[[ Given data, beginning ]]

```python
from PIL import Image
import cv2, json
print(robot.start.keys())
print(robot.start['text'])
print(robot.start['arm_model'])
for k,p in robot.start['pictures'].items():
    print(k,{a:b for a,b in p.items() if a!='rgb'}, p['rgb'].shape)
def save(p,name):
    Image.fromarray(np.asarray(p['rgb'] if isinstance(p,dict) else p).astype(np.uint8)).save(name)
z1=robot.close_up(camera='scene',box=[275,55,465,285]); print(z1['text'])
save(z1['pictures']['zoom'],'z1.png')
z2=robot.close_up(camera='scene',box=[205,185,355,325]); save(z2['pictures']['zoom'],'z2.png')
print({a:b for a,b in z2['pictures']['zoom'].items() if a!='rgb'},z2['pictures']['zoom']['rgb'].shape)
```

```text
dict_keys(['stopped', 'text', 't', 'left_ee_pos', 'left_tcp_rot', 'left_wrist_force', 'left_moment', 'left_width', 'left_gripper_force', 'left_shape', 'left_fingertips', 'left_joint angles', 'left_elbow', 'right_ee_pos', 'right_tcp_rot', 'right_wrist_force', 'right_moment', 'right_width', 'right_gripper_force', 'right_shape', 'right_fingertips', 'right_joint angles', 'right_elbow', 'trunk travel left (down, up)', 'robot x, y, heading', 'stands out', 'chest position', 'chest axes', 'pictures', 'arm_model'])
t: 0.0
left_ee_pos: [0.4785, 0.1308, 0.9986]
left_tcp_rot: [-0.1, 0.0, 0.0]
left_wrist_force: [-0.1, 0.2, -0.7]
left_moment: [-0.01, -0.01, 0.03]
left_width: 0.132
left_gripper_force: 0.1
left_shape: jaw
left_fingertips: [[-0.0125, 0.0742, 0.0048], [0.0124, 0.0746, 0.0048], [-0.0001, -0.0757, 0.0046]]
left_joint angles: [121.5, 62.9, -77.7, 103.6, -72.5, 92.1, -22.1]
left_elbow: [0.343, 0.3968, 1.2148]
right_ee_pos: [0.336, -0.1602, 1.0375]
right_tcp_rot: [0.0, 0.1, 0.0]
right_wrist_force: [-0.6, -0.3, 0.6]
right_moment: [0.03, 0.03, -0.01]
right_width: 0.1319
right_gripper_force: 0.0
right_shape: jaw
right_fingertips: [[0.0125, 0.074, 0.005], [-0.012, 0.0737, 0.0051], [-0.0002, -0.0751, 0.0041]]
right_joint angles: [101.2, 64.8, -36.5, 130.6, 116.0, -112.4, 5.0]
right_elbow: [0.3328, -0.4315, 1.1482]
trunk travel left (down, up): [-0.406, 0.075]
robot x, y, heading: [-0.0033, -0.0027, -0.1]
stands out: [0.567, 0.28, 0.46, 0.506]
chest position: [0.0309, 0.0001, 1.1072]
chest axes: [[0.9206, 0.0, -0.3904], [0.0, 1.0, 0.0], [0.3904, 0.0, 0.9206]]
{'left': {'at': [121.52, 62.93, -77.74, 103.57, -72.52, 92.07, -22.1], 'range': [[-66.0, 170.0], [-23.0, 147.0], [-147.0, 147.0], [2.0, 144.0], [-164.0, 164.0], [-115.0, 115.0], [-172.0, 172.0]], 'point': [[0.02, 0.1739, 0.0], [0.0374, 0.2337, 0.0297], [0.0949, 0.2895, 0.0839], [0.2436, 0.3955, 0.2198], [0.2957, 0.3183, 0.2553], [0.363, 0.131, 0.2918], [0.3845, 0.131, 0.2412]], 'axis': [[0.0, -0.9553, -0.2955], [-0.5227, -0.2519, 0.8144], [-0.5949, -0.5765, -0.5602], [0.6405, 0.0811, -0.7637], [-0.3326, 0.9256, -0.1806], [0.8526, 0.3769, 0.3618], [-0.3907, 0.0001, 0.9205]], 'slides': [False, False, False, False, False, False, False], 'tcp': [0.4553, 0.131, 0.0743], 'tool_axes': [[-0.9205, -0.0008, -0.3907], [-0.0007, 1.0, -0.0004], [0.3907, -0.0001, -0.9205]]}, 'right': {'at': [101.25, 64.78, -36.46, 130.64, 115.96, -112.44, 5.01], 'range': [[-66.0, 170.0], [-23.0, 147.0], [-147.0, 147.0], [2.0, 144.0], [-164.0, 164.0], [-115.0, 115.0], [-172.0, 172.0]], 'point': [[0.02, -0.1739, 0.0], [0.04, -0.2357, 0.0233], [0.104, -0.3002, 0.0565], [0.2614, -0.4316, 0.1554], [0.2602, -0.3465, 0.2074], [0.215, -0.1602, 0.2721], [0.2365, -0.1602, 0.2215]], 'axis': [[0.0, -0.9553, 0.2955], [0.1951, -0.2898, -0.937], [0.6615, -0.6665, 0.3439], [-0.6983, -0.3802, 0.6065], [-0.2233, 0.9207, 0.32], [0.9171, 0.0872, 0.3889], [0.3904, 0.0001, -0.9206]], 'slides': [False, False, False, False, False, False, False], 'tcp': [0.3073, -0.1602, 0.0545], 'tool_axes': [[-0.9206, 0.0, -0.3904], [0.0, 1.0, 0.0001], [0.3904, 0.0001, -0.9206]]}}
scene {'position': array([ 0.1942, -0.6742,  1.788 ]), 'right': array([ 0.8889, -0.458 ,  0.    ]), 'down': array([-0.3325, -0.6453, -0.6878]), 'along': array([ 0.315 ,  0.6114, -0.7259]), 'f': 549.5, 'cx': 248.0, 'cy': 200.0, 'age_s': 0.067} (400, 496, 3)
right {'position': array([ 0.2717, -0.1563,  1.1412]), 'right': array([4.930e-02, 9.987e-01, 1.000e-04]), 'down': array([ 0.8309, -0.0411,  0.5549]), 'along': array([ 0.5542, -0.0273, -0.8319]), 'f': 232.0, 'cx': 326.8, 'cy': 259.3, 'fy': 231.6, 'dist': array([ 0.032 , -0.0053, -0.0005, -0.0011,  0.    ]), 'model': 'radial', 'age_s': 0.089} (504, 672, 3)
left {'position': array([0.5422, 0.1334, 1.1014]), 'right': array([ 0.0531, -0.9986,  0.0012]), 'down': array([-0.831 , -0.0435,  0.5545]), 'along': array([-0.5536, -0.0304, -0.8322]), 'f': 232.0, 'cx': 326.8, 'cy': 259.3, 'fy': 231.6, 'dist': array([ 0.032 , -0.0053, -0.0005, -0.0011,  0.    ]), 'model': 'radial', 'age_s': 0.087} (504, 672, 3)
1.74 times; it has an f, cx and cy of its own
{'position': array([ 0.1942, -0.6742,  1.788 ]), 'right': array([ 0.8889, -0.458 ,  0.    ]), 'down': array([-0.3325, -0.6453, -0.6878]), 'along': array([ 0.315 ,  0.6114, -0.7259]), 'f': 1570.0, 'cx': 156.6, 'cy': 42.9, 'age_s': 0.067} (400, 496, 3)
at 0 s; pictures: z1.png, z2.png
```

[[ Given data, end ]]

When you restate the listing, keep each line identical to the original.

```python
from PIL import Image
import cv2, json
print(robot.start.keys())
print(robot.start['text'])
print(robot.start['arm_model'])
for k,p in robot.start['pictures'].items():
    print(k,{a:b for a,b in p.items() if a!='rgb'}, p['rgb'].shape)
def save(p,name):
    Image.fromarray(np.asarray(p['rgb'] if isinstance(p,dict) else p).astype(np.uint8)).save(name)
z1=robot.close_up(camera='scene',box=[275,55,465,285]); print(z1['text'])
save(z1['pictures']['zoom'],'z1.png')
z2=robot.close_up(camera='scene',box=[205,185,355,325]); save(z2['pictures']['zoom'],'z2.png')
print({a:b for a,b in z2['pictures']['zoom'].items() if a!='rgb'},z2['pictures']['zoom']['rgb'].shape)
```

```text
dict_keys(['stopped', 'text', 't', 'left_ee_pos', 'left_tcp_rot', 'left_wrist_force', 'left_moment', 'left_width', 'left_gripper_force', 'left_shape', 'left_fingertips', 'left_joint angles', 'left_elbow', 'right_ee_pos', 'right_tcp_rot', 'right_wrist_force', 'right_moment', 'right_width', 'right_gripper_force', 'right_shape', 'right_fingertips', 'right_joint angles', 'right_elbow', 'trunk travel left (down, up)', 'robot x, y, heading', 'stands out', 'chest position', 'chest axes', 'pictures', 'arm_model'])
t: 0.0
left_ee_pos: [0.4785, 0.1308, 0.9986]
left_tcp_rot: [-0.1, 0.0, 0.0]
left_wrist_force: [-0.1, 0.2, -0.7]
left_moment: [-0.01, -0.01, 0.03]
left_width: 0.132
left_gripper_force: 0.1
left_shape: jaw
left_fingertips: [[-0.0125, 0.0742, 0.0048], [0.0124, 0.0746, 0.0048], [-0.0001, -0.0757, 0.0046]]
left_joint angles: [121.5, 62.9, -77.7, 103.6, -72.5, 92.1, -22.1]
left_elbow: [0.343, 0.3968, 1.2148]
right_ee_pos: [0.336, -0.1602, 1.0375]
right_tcp_rot: [0.0, 0.1, 0.0]
right_wrist_force: [-0.6, -0.3, 0.6]
right_moment: [0.03, 0.03, -0.01]
right_width: 0.1319
right_gripper_force: 0.0
right_shape: jaw
right_fingertips: [[0.0125, 0.074, 0.005], [-0.012, 0.0737, 0.0051], [-0.0002, -0.0751, 0.0041]]
right_joint angles: [101.2, 64.8, -36.5, 130.6, 116.0, -112.4, 5.0]
right_elbow: [0.3328, -0.4315, 1.1482]
trunk travel left (down, up): [-0.406, 0.075]
robot x, y, heading: [-0.0033, -0.0027, -0.1]
stands out: [0.567, 0.28, 0.46, 0.506]
chest position: [0.0309, 0.0001, 1.1072]
chest axes: [[0.9206, 0.0, -0.3904], [0.0, 1.0, 0.0], [0.3904, 0.0, 0.9206]]
{'left': {'at': [121.52, 62.93, -77.74, 103.57, -72.52, 92.07, -22.1], 'range': [[-66.0, 170.0], [-23.0, 147.0], [-147.0, 147.0], [2.0, 144.0], [-164.0, 164.0], [-115.0, 115.0], [-172.0, 172.0]], 'point': [[0.02, 0.1739, 0.0], [0.0374, 0.2337, 0.0297], [0.0949, 0.2895, 0.0839], [0.2436, 0.3955, 0.2198], [0.2957, 0.3183, 0.2553], [0.363, 0.131, 0.2918], [0.3845, 0.131, 0.2412]], 'axis': [[0.0, -0.9553, -0.2955], [-0.5227, -0.2519, 0.8144], [-0.5949, -0.5765, -0.5602], [0.6405, 0.0811, -0.7637], [-0.3326, 0.9256, -0.1806], [0.8526, 0.3769, 0.3618], [-0.3907, 0.0001, 0.9205]], 'slides': [False, False, False, False, False, False, False], 'tcp': [0.4553, 0.131, 0.0743], 'tool_axes': [[-0.9205, -0.0008, -0.3907], [-0.0007, 1.0, -0.0004], [0.3907, -0.0001, -0.9205]]}, 'right': {'at': [101.25, 64.78, -36.46, 130.64, 115.96, -112.44, 5.01], 'range': [[-66.0, 170.0], [-23.0, 147.0], [-147.0, 147.0], [2.0, 144.0], [-164.0, 164.0], [-115.0, 115.0], [-172.0, 172.0]], 'point': [[0.02, -0.1739, 0.0], [0.04, -0.2357, 0.0233], [0.104, -0.3002, 0.0565], [0.2614, -0.4316, 0.1554], [0.2602, -0.3465, 0.2074], [0.215, -0.1602, 0.2721], [0.2365, -0.1602, 0.2215]], 'axis': [[0.0, -0.9553, 0.2955], [0.1951, -0.2898, -0.937], [0.6615, -0.6665, 0.3439], [-0.6983, -0.3802, 0.6065], [-0.2233, 0.9207, 0.32], [0.9171, 0.0872, 0.3889], [0.3904, 0.0001, -0.9206]], 'slides': [False, False, False, False, False, False, False], 'tcp': [0.3073, -0.1602, 0.0545], 'tool_axes': [[-0.9206, 0.0, -0.3904], [0.0, 1.0, 0.0001], [0.3904, 0.0001, -0.9206]]}}
scene {'position': array([ 0.1942, -0.6742,  1.788 ]), 'right': array([ 0.8889, -0.458 ,  0.    ]), 'down': array([-0.3325, -0.6453, -0.6878]), 'along': array([ 0.315 ,  0.6114, -0.7259]), 'f': 549.5, 'cx': 248.0, 'cy': 200.0, 'age_s': 0.067} (400, 496, 3)
right {'position': array([ 0.2717, -0.1563,  1.1412]), 'right': array([4.930e-02, 9.987e-01, 1.000e-04]), 'down': array([ 0.8309, -0.0411,  0.5549]), 'along': array([ 0.5542, -0.0273, -0.8319]), 'f': 232.0, 'cx': 326.8, 'cy': 259.3, 'fy': 231.6, 'dist': array([ 0.032 , -0.0053, -0.0005, -0.0011,  0.    ]), 'model': 'radial', 'age_s': 0.089} (504, 672, 3)
left {'position': array([0.5422, 0.1334, 1.1014]), 'right': array([ 0.0531, -0.9986,  0.0012]), 'down': array([-0.831 , -0.0435,  0.5545]), 'along': array([-0.5536, -0.0304, -0.8322]), 'f': 232.0, 'cx': 326.8, 'cy': 259.3, 'fy': 231.6, 'dist': array([ 0.032 , -0.0053, -0.0005, -0.0011,  0.    ]), 'model': 'radial', 'age_s': 0.087} (504, 672, 3)
1.74 times; it has an f, cx and cy of its own
{'position': array([ 0.1942, -0.6742,  1.788 ]), 'right': array([ 0.8889, -0.458 ,  0.    ]), 'down': array([-0.3325, -0.6453, -0.6878]), 'along': array([ 0.315 ,  0.6114, -0.7259]), 'f': 1570.0, 'cx': 156.6, 'cy': 42.9, 'age_s': 0.067} (400, 496, 3)
at 0 s; pictures: z1.png, z2.png
```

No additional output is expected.